Center for Biological Diversity

For Immediate Release, April 10, 2023


Michael Robinson, (575) 313-7017,

Texas Flower Threatened By Urban Sprawl Wins Endangered Species Act Protection

Bracted Twistflower Also Gets 2.5 Square Miles of Critical Habitat

SAN ANTONIO— Thanks to a lawsuit by the Center for Biological Diversity, the U.S. Fish and Wildlife Service is placing the bracted twistflower on the list of threatened species under the Endangered Species Act. The flower is in the path of expanding development along the Interstate 35 corridor of central Texas, and today’s protection comes after 48 years of delay.

The Service also designated nine areas in Uvalde, Medina, Bexar and Travis counties, totaling 1,596 acres or almost 2.5 square miles, as critical habitat for the purple-and-lavender flower.

“This long-overdue rule will be a lifesaver for this unique Texas wildflower,” said Michael Robinson at the Center for Biological Diversity. “Because the Endangered Species Act is so effective, it greatly increases the chance that future generations will enjoy the bracted twistflower as part of the Lone Star State’s natural beauty.”

The bracted twistflower is known from 17 places within 1.2 miles of the fault line between two geologic formations on the southeastern edge of the Edwards Plateau.
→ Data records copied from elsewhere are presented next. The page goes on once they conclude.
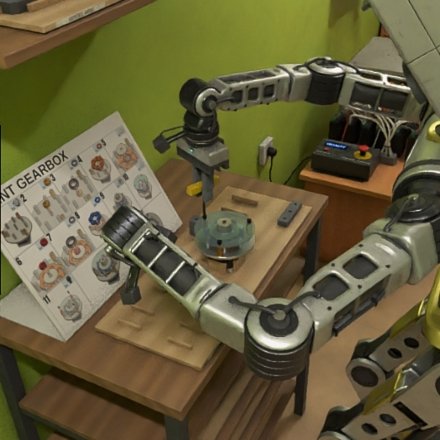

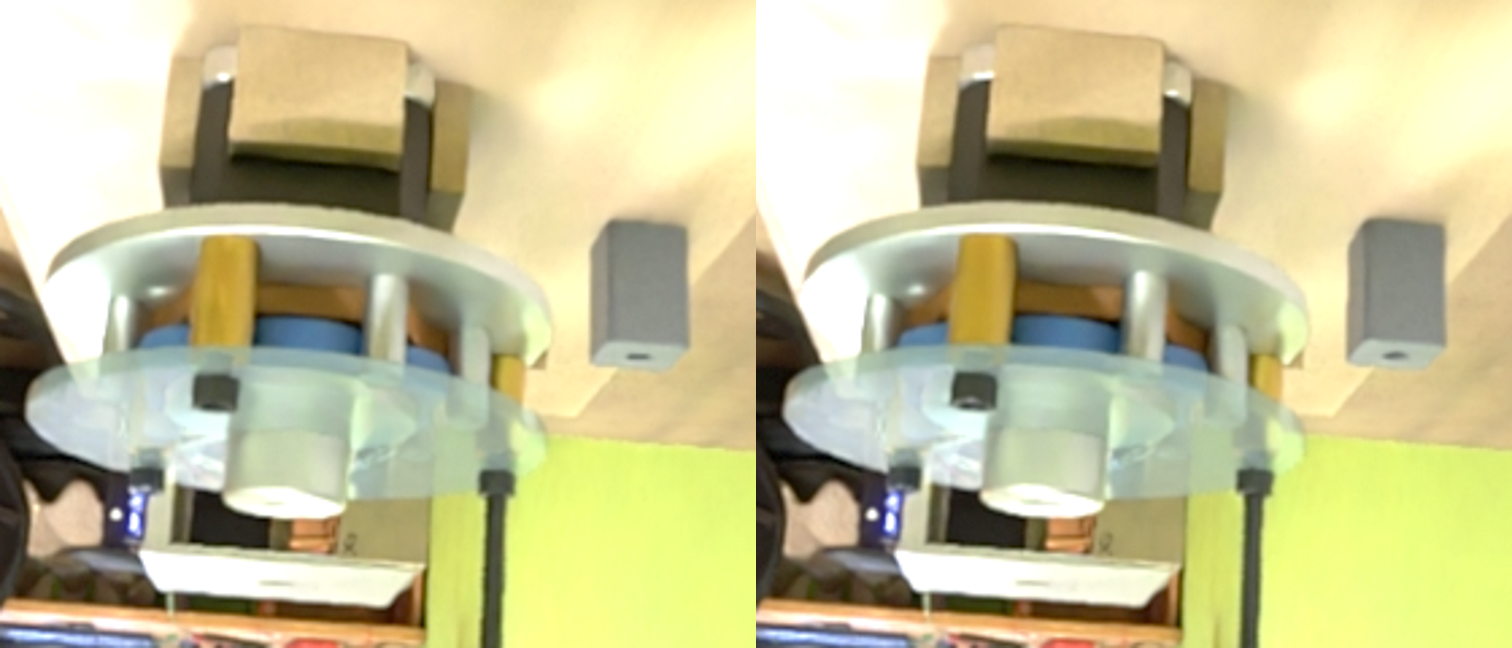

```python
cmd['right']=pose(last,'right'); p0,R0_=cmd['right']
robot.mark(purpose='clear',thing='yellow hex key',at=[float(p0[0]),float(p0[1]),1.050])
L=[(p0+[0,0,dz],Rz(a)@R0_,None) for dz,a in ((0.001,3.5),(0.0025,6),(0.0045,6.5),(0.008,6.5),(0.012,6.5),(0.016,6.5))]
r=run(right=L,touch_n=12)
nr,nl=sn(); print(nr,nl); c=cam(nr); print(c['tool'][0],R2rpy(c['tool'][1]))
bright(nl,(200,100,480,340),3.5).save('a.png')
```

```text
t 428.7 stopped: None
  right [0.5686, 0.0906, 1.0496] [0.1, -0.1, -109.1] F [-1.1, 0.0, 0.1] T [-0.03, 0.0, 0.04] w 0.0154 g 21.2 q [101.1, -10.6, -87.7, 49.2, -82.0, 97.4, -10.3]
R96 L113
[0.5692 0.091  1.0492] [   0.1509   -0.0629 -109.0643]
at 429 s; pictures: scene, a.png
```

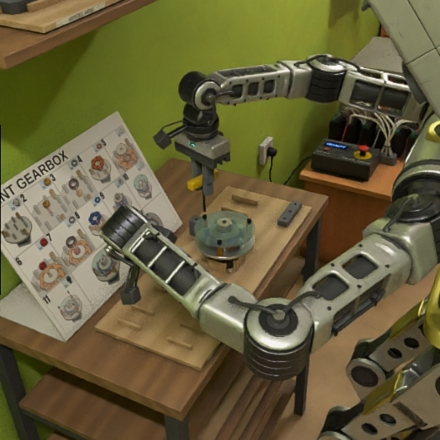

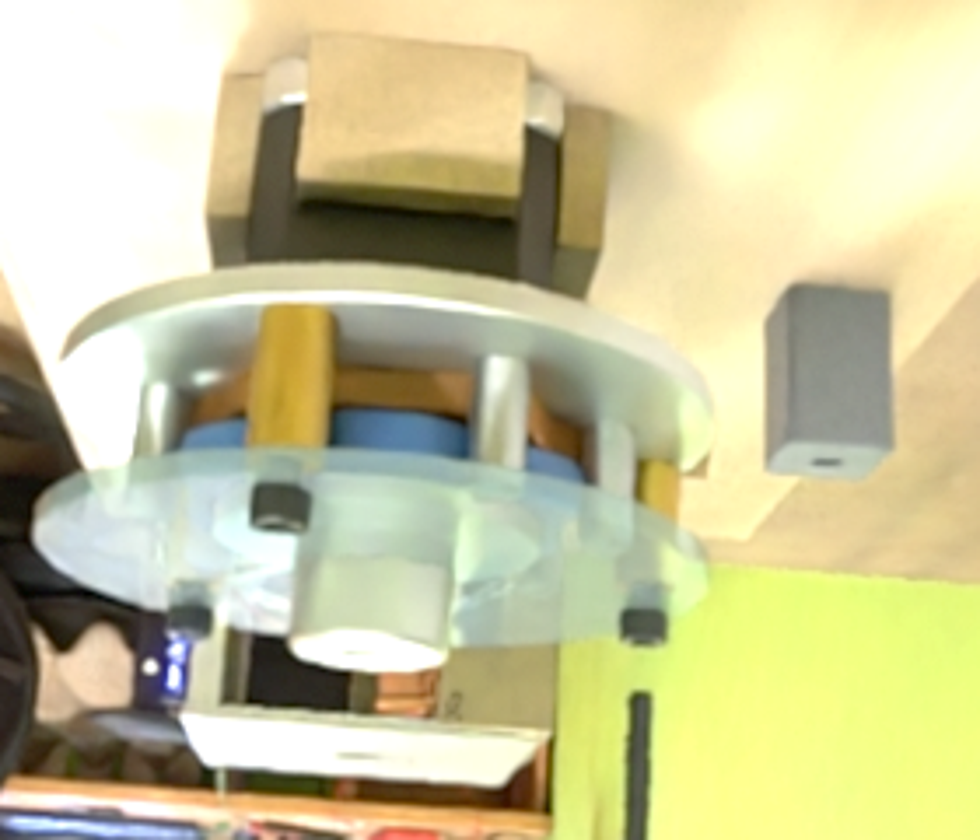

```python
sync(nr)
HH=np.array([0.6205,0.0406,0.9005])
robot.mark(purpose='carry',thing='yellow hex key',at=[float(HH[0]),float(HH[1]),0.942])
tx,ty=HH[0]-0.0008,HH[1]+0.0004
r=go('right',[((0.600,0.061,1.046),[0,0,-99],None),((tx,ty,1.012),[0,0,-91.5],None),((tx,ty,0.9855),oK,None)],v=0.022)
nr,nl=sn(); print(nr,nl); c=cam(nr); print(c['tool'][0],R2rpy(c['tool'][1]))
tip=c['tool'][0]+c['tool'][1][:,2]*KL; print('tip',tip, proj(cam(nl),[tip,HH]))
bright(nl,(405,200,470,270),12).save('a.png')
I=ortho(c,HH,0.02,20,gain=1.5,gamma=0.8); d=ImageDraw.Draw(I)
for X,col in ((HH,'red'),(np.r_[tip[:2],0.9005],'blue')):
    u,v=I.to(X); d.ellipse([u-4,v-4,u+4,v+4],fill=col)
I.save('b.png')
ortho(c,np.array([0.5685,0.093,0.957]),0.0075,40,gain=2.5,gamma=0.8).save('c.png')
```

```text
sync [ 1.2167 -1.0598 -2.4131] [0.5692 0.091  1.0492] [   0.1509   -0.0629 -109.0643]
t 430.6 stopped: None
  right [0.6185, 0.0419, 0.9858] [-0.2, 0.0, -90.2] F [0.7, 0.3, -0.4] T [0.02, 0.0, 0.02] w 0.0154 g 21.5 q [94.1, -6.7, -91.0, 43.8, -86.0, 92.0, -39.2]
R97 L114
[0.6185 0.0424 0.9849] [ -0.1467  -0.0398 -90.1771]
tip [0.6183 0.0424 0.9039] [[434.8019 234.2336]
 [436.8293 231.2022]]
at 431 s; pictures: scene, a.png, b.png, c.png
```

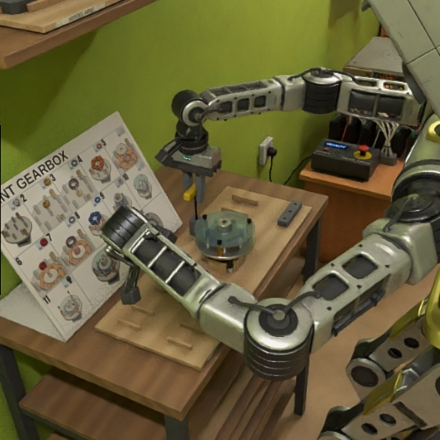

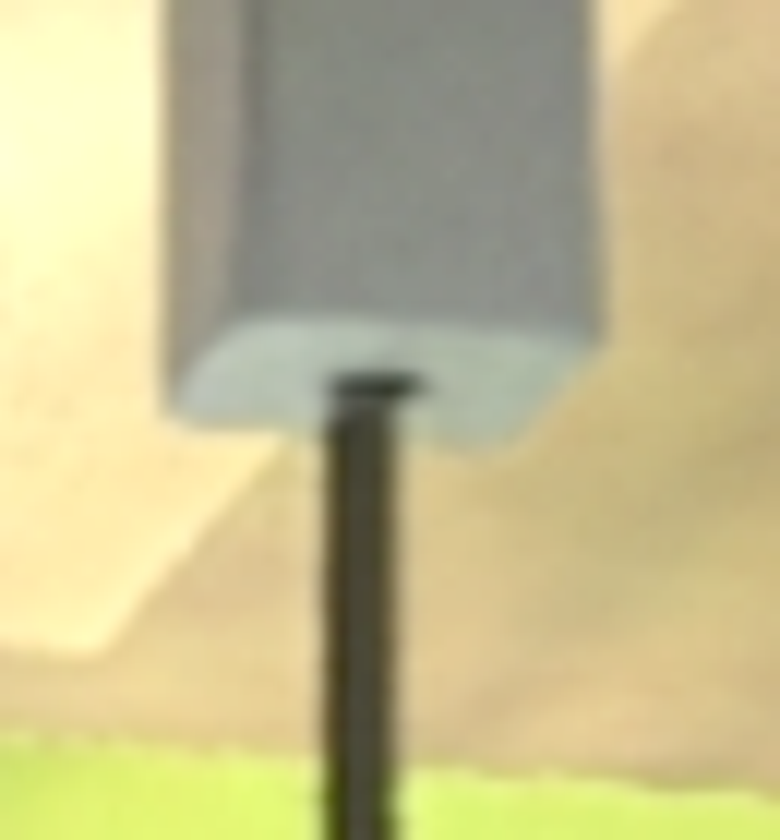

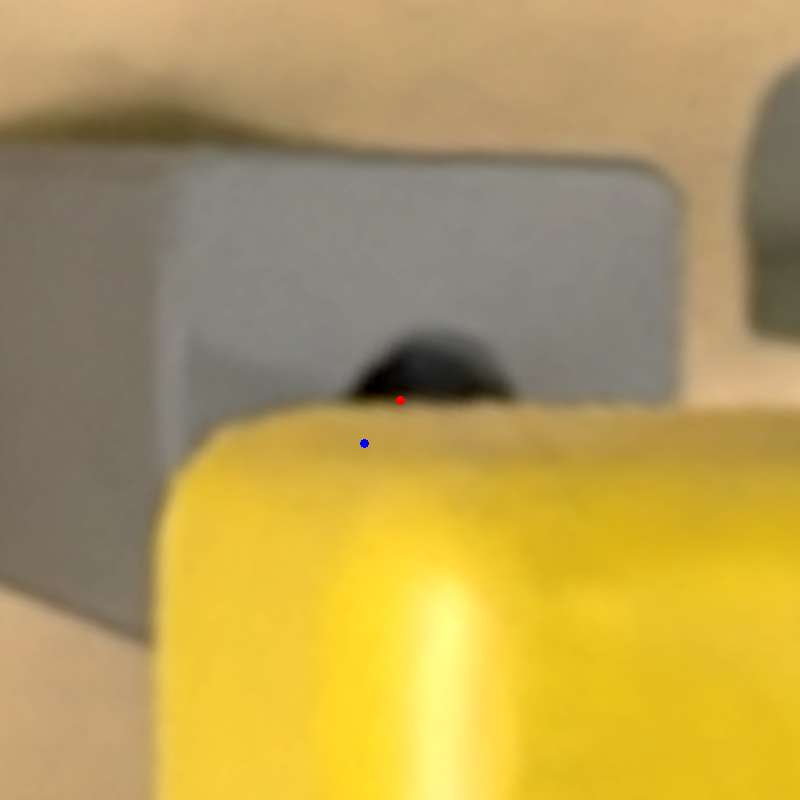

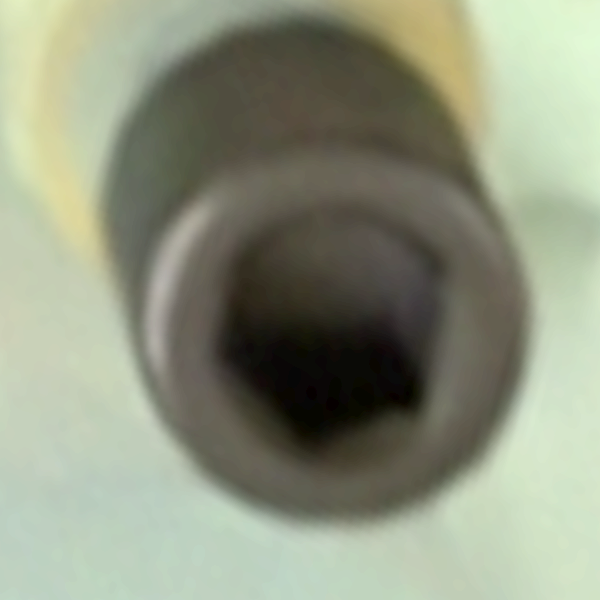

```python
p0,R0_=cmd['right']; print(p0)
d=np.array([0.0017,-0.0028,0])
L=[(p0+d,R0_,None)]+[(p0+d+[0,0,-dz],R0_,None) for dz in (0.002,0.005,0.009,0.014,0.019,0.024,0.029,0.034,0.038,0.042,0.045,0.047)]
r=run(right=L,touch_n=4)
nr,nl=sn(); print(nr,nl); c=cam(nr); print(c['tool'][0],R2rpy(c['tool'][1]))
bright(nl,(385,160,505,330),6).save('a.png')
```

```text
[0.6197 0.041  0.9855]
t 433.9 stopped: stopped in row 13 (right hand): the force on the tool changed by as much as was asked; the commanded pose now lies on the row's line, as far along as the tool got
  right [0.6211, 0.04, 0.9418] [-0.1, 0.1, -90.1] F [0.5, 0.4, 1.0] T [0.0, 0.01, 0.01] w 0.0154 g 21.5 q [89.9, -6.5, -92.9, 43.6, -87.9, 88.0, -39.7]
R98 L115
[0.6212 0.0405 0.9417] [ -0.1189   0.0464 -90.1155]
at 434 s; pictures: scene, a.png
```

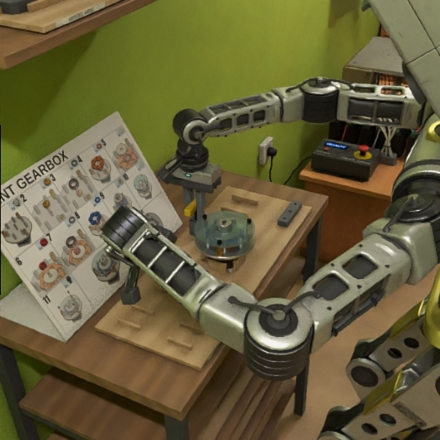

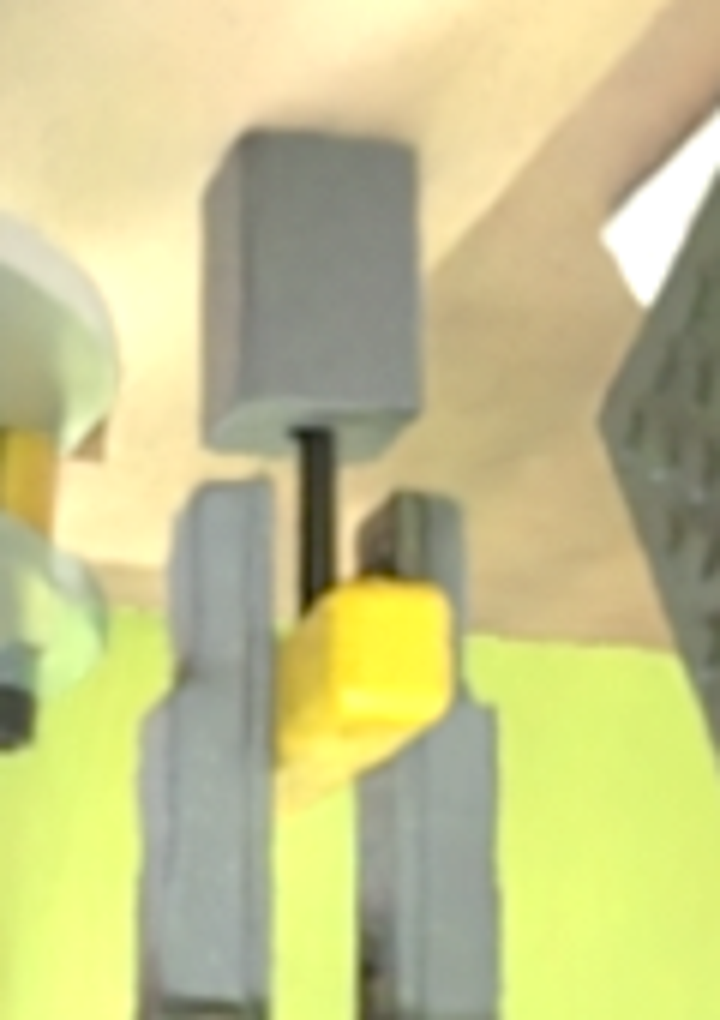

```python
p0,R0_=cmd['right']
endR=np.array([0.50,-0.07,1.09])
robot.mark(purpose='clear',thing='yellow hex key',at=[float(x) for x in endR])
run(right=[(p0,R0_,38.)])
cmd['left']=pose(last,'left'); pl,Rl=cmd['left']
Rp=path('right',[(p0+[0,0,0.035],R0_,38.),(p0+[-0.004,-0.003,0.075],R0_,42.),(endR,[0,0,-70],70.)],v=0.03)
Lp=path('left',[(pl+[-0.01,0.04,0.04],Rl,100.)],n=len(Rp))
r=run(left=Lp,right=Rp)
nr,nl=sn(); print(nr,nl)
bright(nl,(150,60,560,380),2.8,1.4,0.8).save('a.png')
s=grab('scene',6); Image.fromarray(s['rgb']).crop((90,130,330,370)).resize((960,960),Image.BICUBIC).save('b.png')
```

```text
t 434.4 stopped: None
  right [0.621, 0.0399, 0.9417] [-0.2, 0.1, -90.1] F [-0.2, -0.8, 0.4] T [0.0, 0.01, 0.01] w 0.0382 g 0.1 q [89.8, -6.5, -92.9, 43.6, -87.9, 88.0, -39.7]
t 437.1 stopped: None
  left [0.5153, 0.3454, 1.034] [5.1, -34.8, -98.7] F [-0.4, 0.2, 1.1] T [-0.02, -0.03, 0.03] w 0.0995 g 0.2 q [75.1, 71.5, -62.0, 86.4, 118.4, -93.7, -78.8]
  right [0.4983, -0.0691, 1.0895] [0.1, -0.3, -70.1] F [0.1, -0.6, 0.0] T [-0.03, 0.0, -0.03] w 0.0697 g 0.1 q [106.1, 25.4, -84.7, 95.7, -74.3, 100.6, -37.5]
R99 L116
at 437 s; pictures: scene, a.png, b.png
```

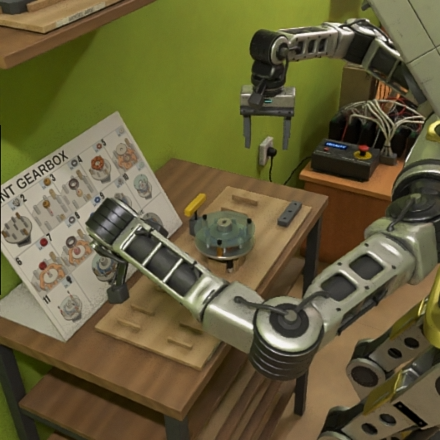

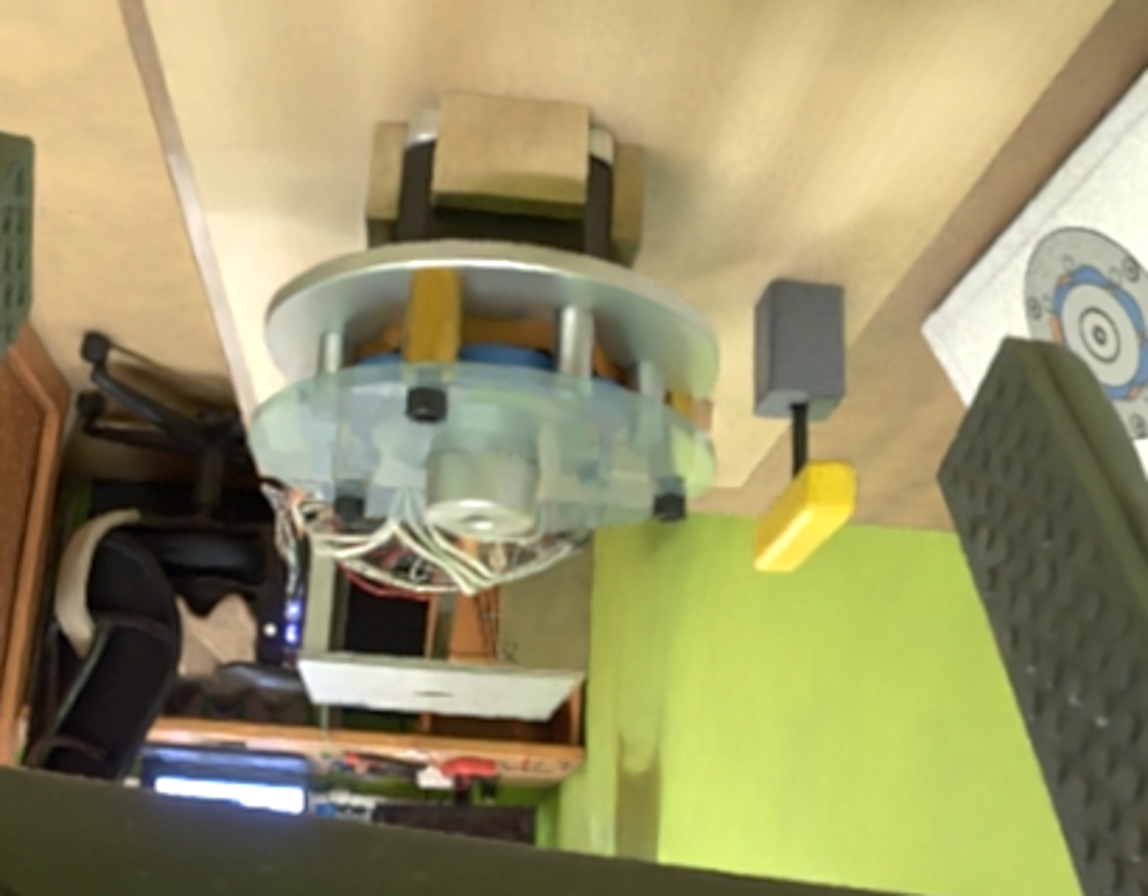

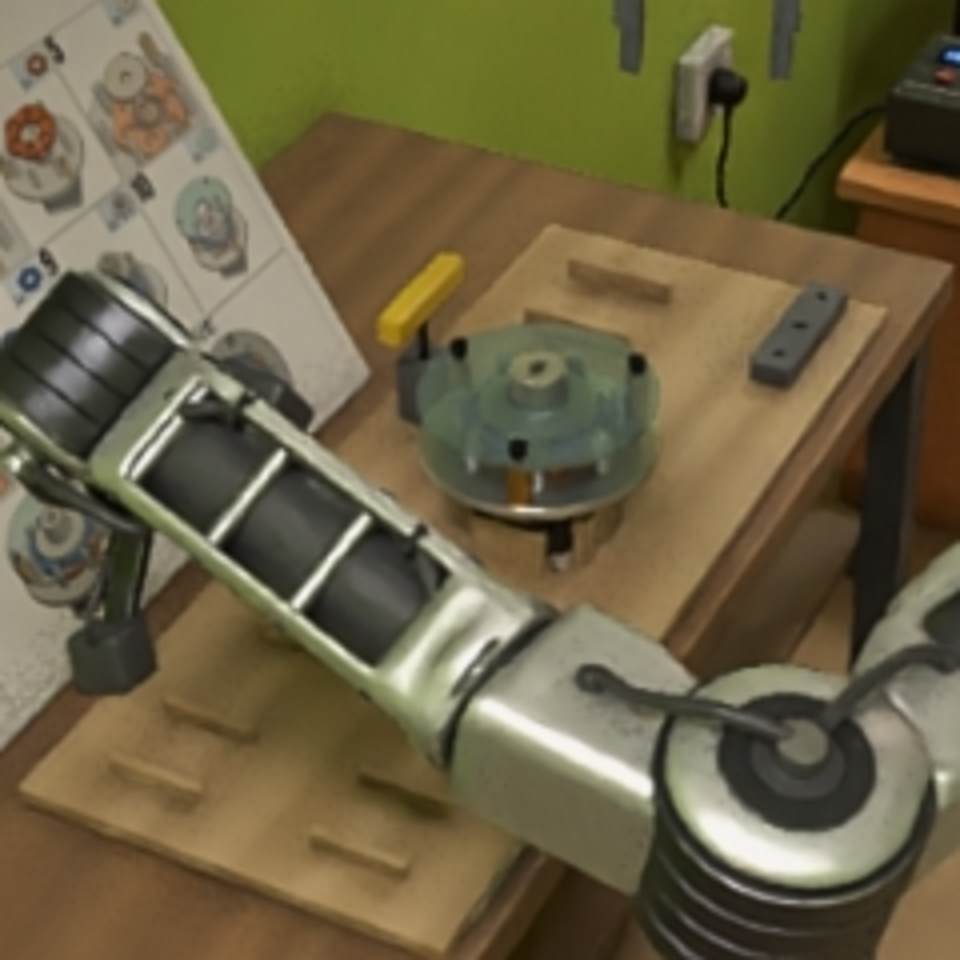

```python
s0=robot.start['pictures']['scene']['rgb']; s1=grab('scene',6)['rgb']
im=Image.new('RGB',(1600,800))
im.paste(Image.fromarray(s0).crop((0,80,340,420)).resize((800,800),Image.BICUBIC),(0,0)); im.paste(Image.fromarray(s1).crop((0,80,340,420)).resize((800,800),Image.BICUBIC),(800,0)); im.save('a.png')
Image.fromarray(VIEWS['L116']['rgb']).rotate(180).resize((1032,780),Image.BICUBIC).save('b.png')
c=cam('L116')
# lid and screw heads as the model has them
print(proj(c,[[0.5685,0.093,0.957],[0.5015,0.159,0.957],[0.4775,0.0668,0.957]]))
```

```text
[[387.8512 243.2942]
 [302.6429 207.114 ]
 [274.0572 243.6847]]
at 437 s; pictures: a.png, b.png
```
The plant’s likely dependence on subsurface water and/or magnesium found within this narrow zone also coincides with human population growth in the I-35 corridor between Austin and San Antonio. The plants are gone from two of those 17 locales, almost gone from five others, and significantly diminished elsewhere.

The Fish and Wildlife Service first identified the bracted twistflower as qualifying for federal protection in 1975. But in 1980 the agency placed the plant on an interminable waiting list instead of actually protecting it. A botanist formally petitioned for the listing in 2014, but it took a 2020 lawsuit by the Center to finally galvanize today’s action.

In addition to development, the bracted twistflower is threatened from being eaten by unnaturally high numbers of white-tailed deer as well as nonnative grazing animals, by fire suppression that leads to trees blocking out too much sun, and from the wide separation of the flowers from each other, beyond the range of pollinating bees. That leads to losses of genetic diversity among bracted twistflower populations stranded from other populations.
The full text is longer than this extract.